Шрифт:
Закладка:
Том был автоматом.
Запрограммированным существом. Как и подавляющее большинство человеческих существ, неспособных выйти из сферы рационального. Неспособных понять, что они будут страдать до тех пор, пока не найдут способа прорваться за рамки хода времени. Что они будут биться о прутья своей мысленной тюрьмы, пока не найдут двери. Что им не познать необычайной красоты мира до тех пор, пока они будут смотреть на него глазами дня вчерашнего или завтрашнего.
С некоторых пор он перестал звать меня «моя фея». Может быть, потому, что от частого общения с людьми я действительно теряла свои волшебные способности. Пять моих детских книг были опубликованы и имели большой успех. Могло быть и так, что Том к этому ревновал. Крестная, конечно, стала бы меня подталкивать быстрее возвращаться в сферы, а я бы ее не послушала: я хотела убедиться, что человеческий род не обречен жить в страданиях, что я способна вернуть моему смертному любимому его истинную человечность, помочь ему найти путь к самому себе. Путь к свободе. Путь к радости. Ну конечно, в моем решении сказалась немалая доля человеческой гордости, передавшейся мне, но я себе положила год, чтобы этого добиться — год, не обращаясь к своим силам, год, используя лишь собственные ресурсы как женщины.
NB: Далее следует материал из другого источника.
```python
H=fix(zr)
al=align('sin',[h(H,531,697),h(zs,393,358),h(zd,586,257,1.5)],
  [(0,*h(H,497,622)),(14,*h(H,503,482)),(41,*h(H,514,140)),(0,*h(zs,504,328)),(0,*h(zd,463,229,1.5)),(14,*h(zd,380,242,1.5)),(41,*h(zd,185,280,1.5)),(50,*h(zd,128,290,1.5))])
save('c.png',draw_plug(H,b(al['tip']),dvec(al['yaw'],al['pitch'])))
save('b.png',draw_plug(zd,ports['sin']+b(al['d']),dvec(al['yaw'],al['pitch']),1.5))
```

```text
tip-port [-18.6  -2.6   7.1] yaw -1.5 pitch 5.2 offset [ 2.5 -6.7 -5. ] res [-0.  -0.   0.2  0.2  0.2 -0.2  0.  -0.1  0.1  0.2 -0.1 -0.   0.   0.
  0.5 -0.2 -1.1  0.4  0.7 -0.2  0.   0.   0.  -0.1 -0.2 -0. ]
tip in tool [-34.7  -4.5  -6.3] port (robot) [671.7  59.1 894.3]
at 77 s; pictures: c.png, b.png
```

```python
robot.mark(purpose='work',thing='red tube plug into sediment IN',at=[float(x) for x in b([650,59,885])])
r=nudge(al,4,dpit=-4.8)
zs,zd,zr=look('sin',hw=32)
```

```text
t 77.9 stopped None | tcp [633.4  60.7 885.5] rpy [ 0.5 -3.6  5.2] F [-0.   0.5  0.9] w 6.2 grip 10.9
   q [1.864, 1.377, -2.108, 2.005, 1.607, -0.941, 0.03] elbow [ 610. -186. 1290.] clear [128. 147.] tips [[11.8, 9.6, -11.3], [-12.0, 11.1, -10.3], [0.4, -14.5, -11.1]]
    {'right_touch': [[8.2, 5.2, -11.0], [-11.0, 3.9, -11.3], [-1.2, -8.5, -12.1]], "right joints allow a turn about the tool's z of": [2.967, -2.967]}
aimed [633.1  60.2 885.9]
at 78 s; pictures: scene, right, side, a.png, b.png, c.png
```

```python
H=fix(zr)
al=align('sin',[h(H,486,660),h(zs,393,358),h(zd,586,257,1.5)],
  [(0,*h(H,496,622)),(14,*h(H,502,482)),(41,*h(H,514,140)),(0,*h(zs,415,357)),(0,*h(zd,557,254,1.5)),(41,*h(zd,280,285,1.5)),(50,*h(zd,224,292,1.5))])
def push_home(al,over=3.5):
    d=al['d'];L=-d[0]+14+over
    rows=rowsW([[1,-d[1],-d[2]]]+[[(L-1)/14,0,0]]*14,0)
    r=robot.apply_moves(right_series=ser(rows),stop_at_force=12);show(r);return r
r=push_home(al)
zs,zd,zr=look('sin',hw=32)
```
Один год, один вздох в жизни феи.
— Том, — сказала я как-то вечером с многозначительной торжественностью, — сколько мы живем вместе?
Он нахмурил брови, углубив и без того основательные морщины на лбу.
— Шесть лет, а что?
— Тебе не кажется, что пора что-то менять?
— Что ты хочешь изменить? Разве ты не счастлива со мной? Чего ты хочешь? Ребенка?
Я не стала ему сознаваться, что не способна зачать ребенка на людской манер.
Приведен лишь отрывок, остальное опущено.